Don’t Just Teach, Help Kids Learn

November 13, 2012

Mid-Week Links

Petrina and her parents

It’s all about unschooling and homeschooling this week.

Malaysian homeschooler, 17-year-old Petrina Phua, writes about her homeschooling experience and what it was like to transition to taking the IGCSE exams. She went on to score straight As for all her eight subjects. “I remember that there were days when I would do nothing but music. There were times when I would draw a lot and also, times when my brothers and I played a lot,” she said.

A key to effective learning, say homeschooling parents, is to habitually focus on helping your child learn. This is because there is a world of difference between the act of teaching a child and the act of assisting his learning process.

Dale Stephens founded the UnCollege website in 2011 because he believed that we were paying too much for education and learning too little. College, he says, is NOT the only path to success. In this letter to parents, Dale’s mother talks about the challenges and the joys of unschooling.

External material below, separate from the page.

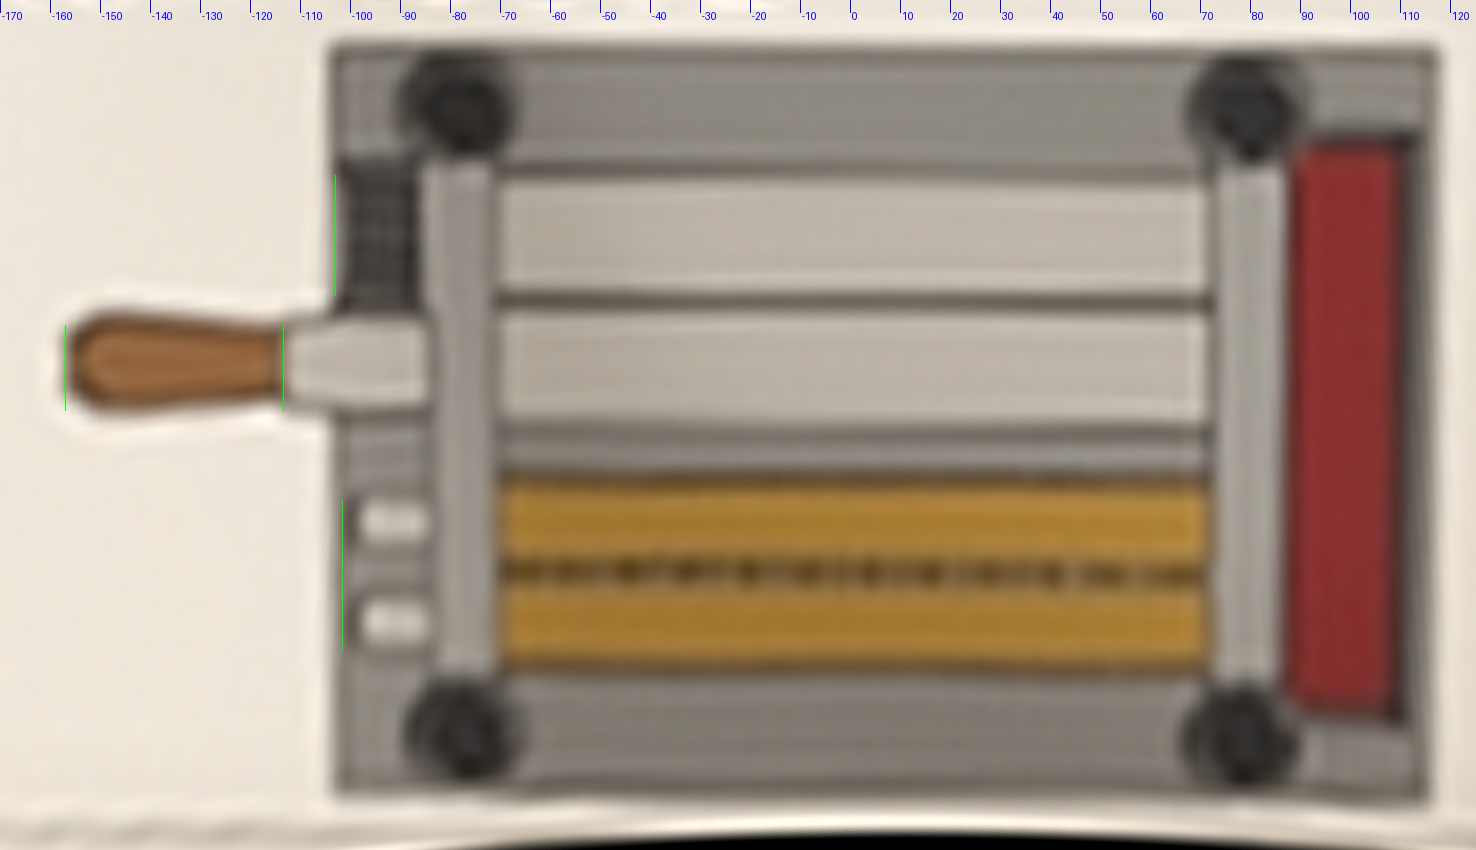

A survey by Scholastic and the Gates Foundation found that only seven per cent of educators in the US saw standardised tests as essential. 62 percent believed that formative assessments—quizzes, tests, observations, summaries, and reviews that give students feedback and help teachers hone their classroom instruction—are essential to student achievement.

An English-language teacher in New York writes an apology to her Grade 8 students for a pointless test they were made to sit. “What I learned is that the test is also criminal,” she said. “Because what I hadn’t known—this is my first time grading this exam—was that it doesn’t matter how well you write, or what you think. All that matters, it turns out, is that you cite two facts from the reading material in every answer.”

Detractors of homeschooling proliferate. In this article, the writer worries about “the very real potential for educational neglect among some home-schooling families”. However, a blogger she quoted, not altogether accurately, felt compelled to post a clarification.

Sir Ken Robinson makes the case, at a TED conference, for a radical shift from standardised schools to personalised learning—creating conditions where children’s natural talents can flourish.